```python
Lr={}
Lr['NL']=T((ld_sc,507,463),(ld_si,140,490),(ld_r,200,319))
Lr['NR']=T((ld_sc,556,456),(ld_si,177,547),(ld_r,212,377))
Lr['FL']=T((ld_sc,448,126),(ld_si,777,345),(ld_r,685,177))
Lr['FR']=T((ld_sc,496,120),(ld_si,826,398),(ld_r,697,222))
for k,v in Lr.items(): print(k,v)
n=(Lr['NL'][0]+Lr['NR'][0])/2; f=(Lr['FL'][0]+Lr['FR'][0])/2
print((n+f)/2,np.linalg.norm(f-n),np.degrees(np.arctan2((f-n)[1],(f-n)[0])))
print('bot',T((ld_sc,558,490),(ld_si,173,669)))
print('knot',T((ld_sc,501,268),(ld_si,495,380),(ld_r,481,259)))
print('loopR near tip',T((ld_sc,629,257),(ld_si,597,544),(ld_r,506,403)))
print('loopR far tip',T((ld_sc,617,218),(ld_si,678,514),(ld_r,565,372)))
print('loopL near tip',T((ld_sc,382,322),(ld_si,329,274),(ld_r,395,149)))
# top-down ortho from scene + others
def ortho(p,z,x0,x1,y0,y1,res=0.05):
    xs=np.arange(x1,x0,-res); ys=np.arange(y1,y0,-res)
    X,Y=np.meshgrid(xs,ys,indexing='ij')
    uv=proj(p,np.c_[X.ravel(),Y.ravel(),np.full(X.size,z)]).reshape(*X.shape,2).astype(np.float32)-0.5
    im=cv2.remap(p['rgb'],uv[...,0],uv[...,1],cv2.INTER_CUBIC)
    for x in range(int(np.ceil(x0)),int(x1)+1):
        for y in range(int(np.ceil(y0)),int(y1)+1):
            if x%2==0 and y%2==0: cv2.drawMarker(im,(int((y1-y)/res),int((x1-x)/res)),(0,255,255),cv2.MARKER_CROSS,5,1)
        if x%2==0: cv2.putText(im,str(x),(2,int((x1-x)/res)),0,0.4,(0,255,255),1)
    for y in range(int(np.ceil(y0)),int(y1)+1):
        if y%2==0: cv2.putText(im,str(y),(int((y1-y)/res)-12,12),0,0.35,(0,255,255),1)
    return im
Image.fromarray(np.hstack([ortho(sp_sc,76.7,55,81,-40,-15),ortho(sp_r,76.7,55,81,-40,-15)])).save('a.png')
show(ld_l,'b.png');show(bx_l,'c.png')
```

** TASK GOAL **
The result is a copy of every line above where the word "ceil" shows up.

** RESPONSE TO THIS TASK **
    for x in range(int(np.ceil(x0)),int(x1)+1):
        for y in range(int(np.ceil(y0)),int(y1)+1):
    for y in range(int(np.ceil(y0)),int(y1)+1):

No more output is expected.